The biannual report by Temlease reveals that media & entertainment will create 46,300 new jobs in H2 FY18-19. Next in line is financial services will add another 44,650 new jobs followed by the power & energy sector which will add 33,100 new jobs.
Of the cities surveyed, Mumbai will contribute the maximum towards the number of jobs (1.66 lakh) followed by Delhi (1.55 lakh), Bangalore (1.52 lakh) and Hyderabad (96,000). Out of the 14 cities surveyed, the outlook has improved in four cities and fallen in four.
Rituparna Chakraborty, co-founder & executive vice president, TeamLease Services, says, “Tier 3 cities have also shown improvement in the employment outlook. This is a testament that new avenues and job markets are opening up across India and therefore many opportunities will follow in the next half year. “
This report offers an overview of the hiring and job growth trends for the period October 2018 – March 2019. It also forecasts a reduction of three per cent in the net employment outlook to 92 per cent, from October 2018 – March 2019, as compared to 95 per cent for the preceding half-year, April – September 2018. Despite the continued and significant growth in GDP, the job market for the forthcoming half year is expected to witness a slight drop in hiring.
Across hierarchy, mid-level hiring has increased by three per cent, while there is a five per cent drop in entry-level hiring. Junior-level hiring has also fallen by three per cent whereas senior-level hiring has dropped by four per cent. Medium-sized businesses will bear the brunt of the prevailing sentiment with a three per cent drop, while small and large businesses will report a one per cent increase in hiring, respectively.

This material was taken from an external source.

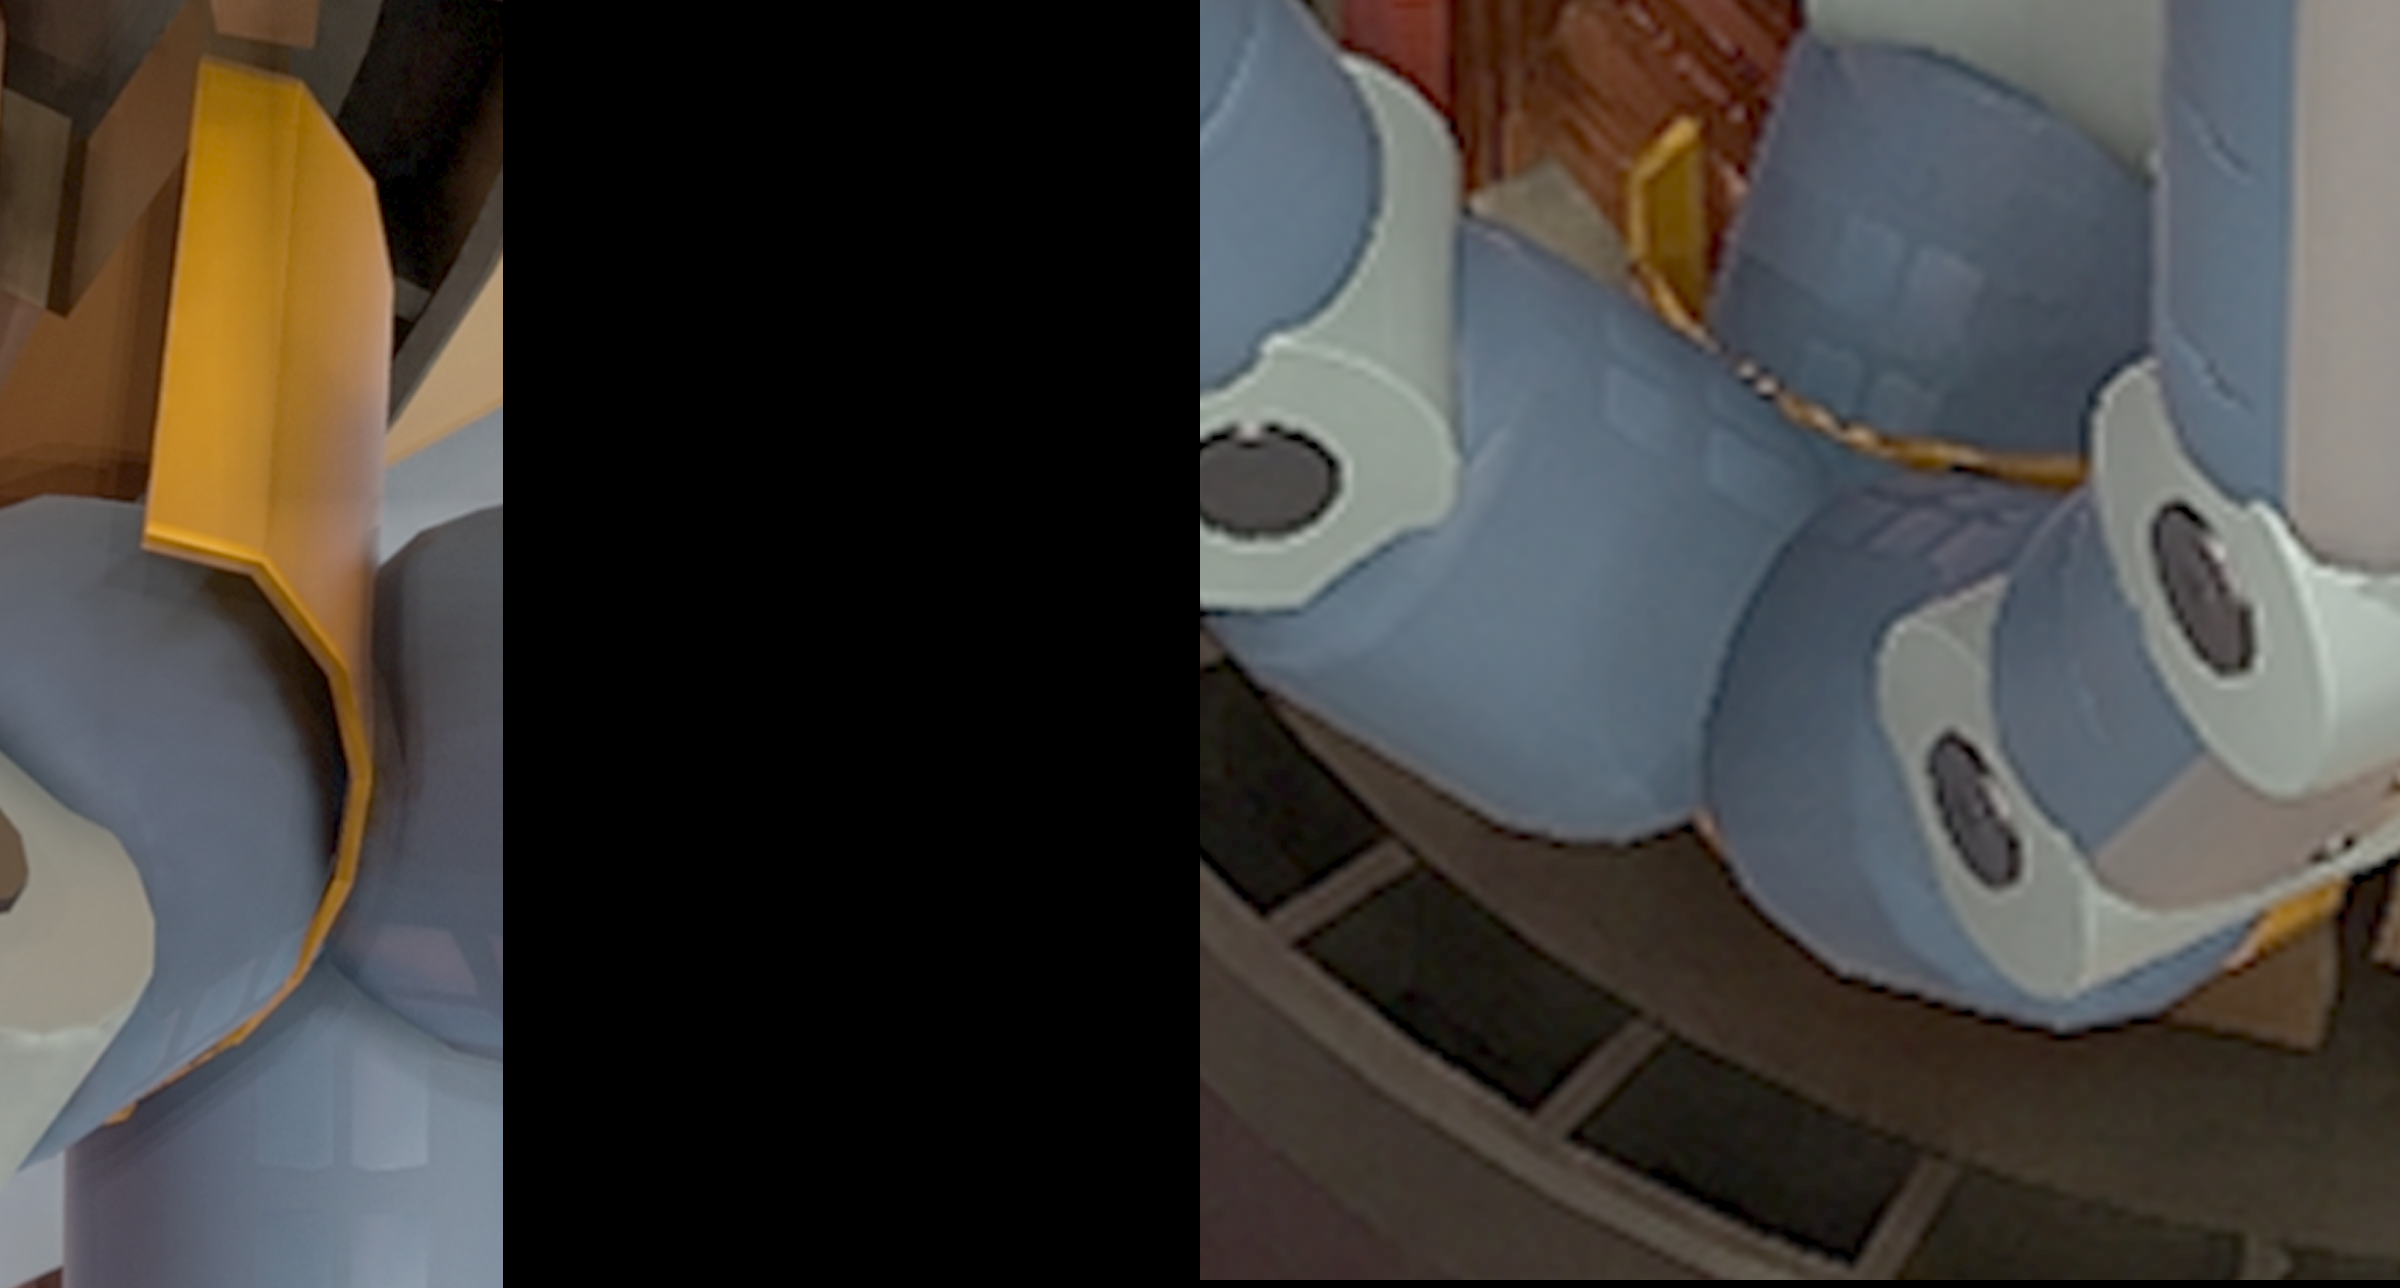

“The hiring of fresh graduates across sectors and cities is likely to be nearly 16.3% of all net new jobs created during the April-September, 2018-19 half year. These factors will definitely boost the confidence of the job seekers even though there is a minor plunge in the outlook,” Chakraborty says.
The attrition rates are significantly higher for educational services, media & entertainment, retail and telecommunication. FMCG sector in Mumbai will create 15,500 jobs of which 14,200 will be net new job creation and 13300 jobs will be created to compensate for attrition. It also estimates the new job creation for fresh graduates: FMCG sector will create 3980 new jobs in Mumbai.
The latest biannual Employment Outlook Report (HY-2: October-March, 2018-19) by staffing company, covered 750 employers and 2500 employees of small, medium and large companies across 19 sectors and 14 cities to understand the hiring sentiments in India.
The report also surveyed 75 employers across the globe, to analyse the global trends for employment outlook.
The results showed a two to three per cent drop in all global markets (except in Europe) in terms of the Net Employment Outlook. Asia- Pacific ranks number one with the most positive net employment outlook at 59 per cent despite a three per cent drop. Europe, which was once a laggard held its outlook at 39 per cent, while Africa showed 40 per cent and the Middle-East 54 per cent after a reported three per cent drop in outlook, each. The Americas reported a two per cent drop in their net outlook making the current figure 42 per cent.
However, India has gained a bigger lead for this HY, over global markets in terms of the percentage of employers (94 per cent) who report a possible increase in their hiring volume.
In India, the power and energy sector will gain the most with four per cent increase in the hiring sentiments, over the past half-year, across the employers surveyed. Some of the other top sectors with incremental positive hiring outlook were financial services, media & entertainment and educational services with over three per cent each; healthcare & pharmaceuticals showed over two per cent increment; e-commerce & tech startups, manufacturing, engineering & infrastructure, as well as travel & hospitality experienced more than two per cent increase each. Construction & real estate, retail and telecommunications are the top laggards in the second half of the year, with a fall of three per cent followed by Agriculture & Agrochemicals (-2%), BPO/ITeS (-2%), IT (-2%) and FMCG/D (-1%).